Monday, September 30, 2013

Google Earth Exercise for Biblical Geography

In the previous post, I provided an exercise for learning how to use Google Maps in the service of biblical geography. I've now prepared another exercise for learning how to use Google Earth. Google Maps has incorporated some features of Google Earth and vice versa, but there are features in Earth that remain unique and particularly helpful for biblical studies. 

If you are not familiar with Google Earth, this exercise provides a step-by-step introduction to it. If you are acquainted with it, the exercise highlights features related to biblical geography. In particular, I have pasted in section 7 of the exercise below which provides links to some of the most helpful addins (KMZ files) for biblical geography.

This exercise was composed simply based on my experiences with the program. I certainly may have overlooked something significant, so please share what you know in the comments.

HERE is the PDF exercise you can download.

Section 7 of the exercise: 


Now that you have a general idea of how Google Earth works, how can we maximize its use for doing biblical geography? Here are files and links you will want to use that can be saved in the My Places panel on the left. 
(Note: Google Earth uses KMZ and KML to store location data. Clicking on the KMZ or KML links below. You cana open them in Google Earth, and they will appear in your Temporary Places at the bottom of the My Places panel. If you decide you want to save that collection, right click on it and “Save to My Places.” When you exit Google Earth, it will ask if you want to save the files that are in the Temporary Places.)

Friday, September 27, 2013

Google Maps Exercise for Biblical Geography

I'm teaching a survey course on the lands of the Bible. Google Maps is an outstanding (and free) resource for experiencing the lands virtually. To help those who are not fully familiar with the features in Google Maps, I composed a brief exercise to help students see what is possible, especially as it pertains to biblical geography. In the exercise, step by step directions are provided to:
  • learn basic navigation skills in Google Maps
  • use Map, Satellite, Earth, Terrain, and Street Views
  • see Panaramio photos
HERE is the PDF file to use. If you have other good suggestions, let me know.

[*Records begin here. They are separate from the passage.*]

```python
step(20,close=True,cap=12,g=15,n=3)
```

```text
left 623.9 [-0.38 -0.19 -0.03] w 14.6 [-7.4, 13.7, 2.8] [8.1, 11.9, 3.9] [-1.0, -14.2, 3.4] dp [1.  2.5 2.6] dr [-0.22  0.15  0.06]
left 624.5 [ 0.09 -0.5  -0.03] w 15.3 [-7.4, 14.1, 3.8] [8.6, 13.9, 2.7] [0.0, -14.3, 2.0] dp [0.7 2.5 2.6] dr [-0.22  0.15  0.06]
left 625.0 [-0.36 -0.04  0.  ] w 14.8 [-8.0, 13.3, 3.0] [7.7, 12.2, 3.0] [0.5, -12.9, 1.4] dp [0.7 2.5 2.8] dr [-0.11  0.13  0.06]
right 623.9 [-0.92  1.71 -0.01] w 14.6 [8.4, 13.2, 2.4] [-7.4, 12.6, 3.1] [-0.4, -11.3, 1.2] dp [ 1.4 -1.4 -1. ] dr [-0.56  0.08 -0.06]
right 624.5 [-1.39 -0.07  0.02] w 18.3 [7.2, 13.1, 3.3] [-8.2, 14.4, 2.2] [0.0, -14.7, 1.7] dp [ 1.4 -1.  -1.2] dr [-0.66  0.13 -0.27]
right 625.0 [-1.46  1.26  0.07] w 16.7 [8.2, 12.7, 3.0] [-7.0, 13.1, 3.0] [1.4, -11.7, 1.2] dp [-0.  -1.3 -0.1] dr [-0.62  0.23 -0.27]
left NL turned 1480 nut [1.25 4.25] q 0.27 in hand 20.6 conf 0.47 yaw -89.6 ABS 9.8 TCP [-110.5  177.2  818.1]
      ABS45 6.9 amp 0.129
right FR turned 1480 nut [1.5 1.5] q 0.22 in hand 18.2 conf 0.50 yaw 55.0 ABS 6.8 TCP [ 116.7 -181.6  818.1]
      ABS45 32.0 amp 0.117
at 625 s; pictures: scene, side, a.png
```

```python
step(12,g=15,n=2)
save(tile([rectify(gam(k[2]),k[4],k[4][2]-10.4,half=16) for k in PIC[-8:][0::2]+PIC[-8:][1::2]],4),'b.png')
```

I have now posted another exercise for Google Earth.

Monday, September 23, 2013

SBL releases new SBL BibLit font!

I just received this excellent news from SBL. What this Unicode font does is combine the previously released SBL Hebrew and SBL Greek Unicode fonts and add transliteration characters. Click on the links to obtain the font.
The Society of Biblical Literature is pleased to announce the newest font in the SBL fonts series,  SBL BibLit.  This font contains Latin, Greek, and Hebrew characters, including the characters suitable for the transliteration of Ancient Near Eastern and Mediterranean languages. When combined with appropriate software keyboards, SBL BibLit allows for the use of one font for all biblical languages. This release is of a regular weight only; italic and bold weights will not be released at this time.
In addition to the release of the SBL BibLit font, SBL is also making available software keyboards for both Windows and Macintosh OS X operating systems that give easier access to the diacritics necessary for the transliteration of Ancient Near Eastern and Mediterranean languages. These keyboards, along with the font file and the previously-released SBL fonts, can be downloaded from the SBL website.
Instructions for their installation and use are also available in the updated Biblical Fonts FAQ,
including platform-specific instructions for Windows 7, Windows 8, and Macintosh OS X.
Joining SBL Hebrew and SBL Greek, SBL BibLit is the third font of the SBL font series. All of these fonts were commissioned by the Society of Biblical Literature to assist in the society's mission to foster biblical scholarship. John Hudson of
Tiro Typeworks designed each font, ensuring that each one represented the cutting edge of font technology, maintained full Unicode compatibility, and that each would be as beneficial as possible to scholars in biblical studies and related disciplines. SBL is pleased to present this font as the final installment and the culmination of the initial font series.